É representativa de uma nova classe de megacidades de países em desenvolvimento cujas populações cresceram rapidamente no século XX, mas se estabilizaram no século XXI, e que estão construindo infraestrutura de transporte para recuperar o atraso. Constitui um estudo de caso de modos de mobilidade e congestionamento de tráfego antes e depois das redes de trânsito se tornarem disponíveis.
No início dos anos 1960, SP já tinha fama de ter trânsito ruim e, nos anos 1990, os congestionamentos na hora do rush registravam centenas de quilômetros. Paulistas em toda a área metropolitana viajam de um ponto a outro 42 milhões de vezes por dia, em média, para trabalho, escola, socialização, e assuntos diversos.
A cidade se conecta ao resto do estado de São Paulo pela mais extensa rede de rodovias da América Latina, e mais de um milhão de carros chegam à cidade todos os dias. Engenheiros de tráfego municipais estimam que 3,8 milhões de veículos motorizados circulam ativamente dentro dos limites da cidade, enquanto o estado estima o número em 4,4 milhões.
No início, o congestionamento de veículos foi enfrentado com a adição e o alargamento de vias. Como em outros casos ao redor do mundo, porém, isso incentivou ainda mais o uso do automóvel, possivelmente agravando o problema.
As informações de tráfego em tempo real tornaram-se tão críticas que uma grande estação de rádio transmitia apenas relatórios de tráfego, mantendo um helicóptero no ar na maior parte do dia. Quando o aplicativo de trânsito em tempo real Waze (agora parte do Google) surgiu como uma ferramenta melhor, SP tornou-se um importante mercado inicial para ele.
A primeira linha de metrô foi inaugurada em 1974, mas foi expandida lentamente, enquanto os trens suburbanos tradicionais se deterioraram, registrando menos de 770 mil viagens diárias ainda em 1998.
Em 1996, as autoridades começaram a barrar a circulação de um em cada cinco carros todos os dias da semana na hora do rush, com base nos números das placas, em uma grande área conhecida como centro expandido. Surpreendentemente, isso teve pouco impacto sobre o congestionamento, pelas razões discutidas abaixo.

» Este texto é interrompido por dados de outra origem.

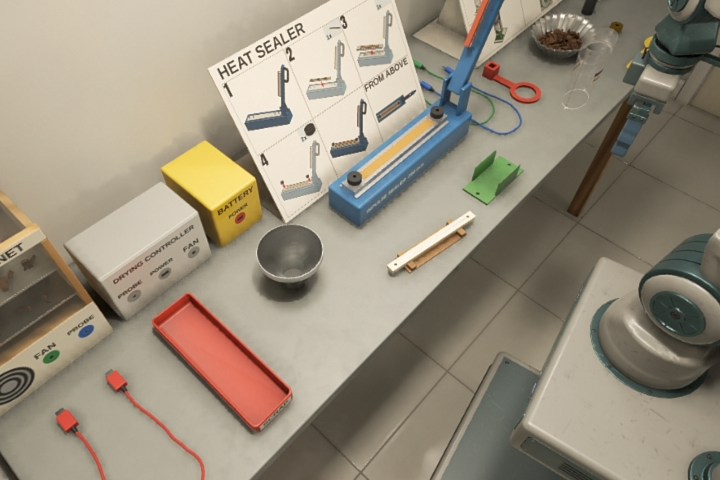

Somente no século XXI, com a economia brasileira mais organizada, com uma São Paulo menos lotada de migrantes e com o surgimento de novas abordagens, como parcerias público-privadas para financiamento do transporte público, as condições começaram a melhorar. Os quatro impulsos principais foram:
1) Construção de linhas de metrô e trens suburbanos, com melhorias e integração dos dois sistemas;
2) Prioridade para os ônibus, com centenas de quilômetros novos de faixas exclusivas, muitas vezes configuradas como Bus Rapid Transit e separadas das outras pistas;
3) Gestão de tráfego mais rígida, com sistemas de câmeras e radares e retirada da maioria dos caminhões pesados; e
4) Rezoneamento para favorecer o adensamento residencial ao longo dos corredores de transporte, desencorajar a oferta de estacionamento em novos edifícios e incentivar a mobilidade ativa.

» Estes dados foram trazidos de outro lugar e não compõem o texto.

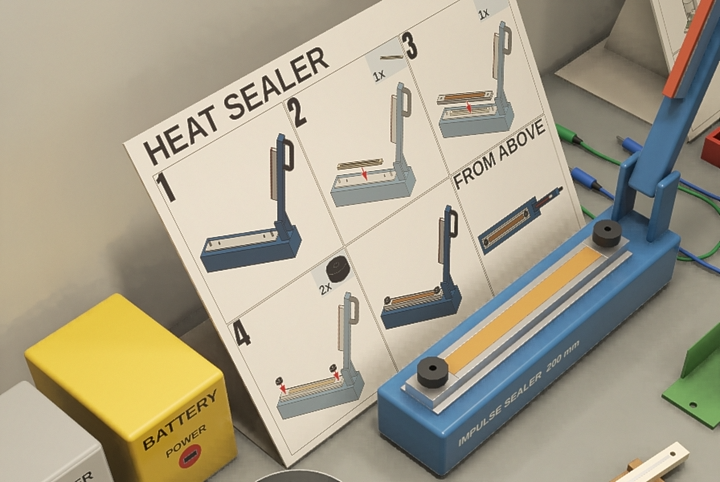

Hoje em dia, o trânsito lento de São Paulo significa principalmente o movimento lento de carros e caminhões, não necessariamente de ônibus ou passageiros em geral. Um número crescente de pessoas se locomove com o transporte público mais rapidamente do que nunca.
O sistema ferroviário combinado hoje inclui 13 rotas, totalizando 377 quilômetros,sem contar com a construção de toda uma nova linha de metrô, a Linha 6-Laranja. Duas empresas estatais e uma privada operam os trens.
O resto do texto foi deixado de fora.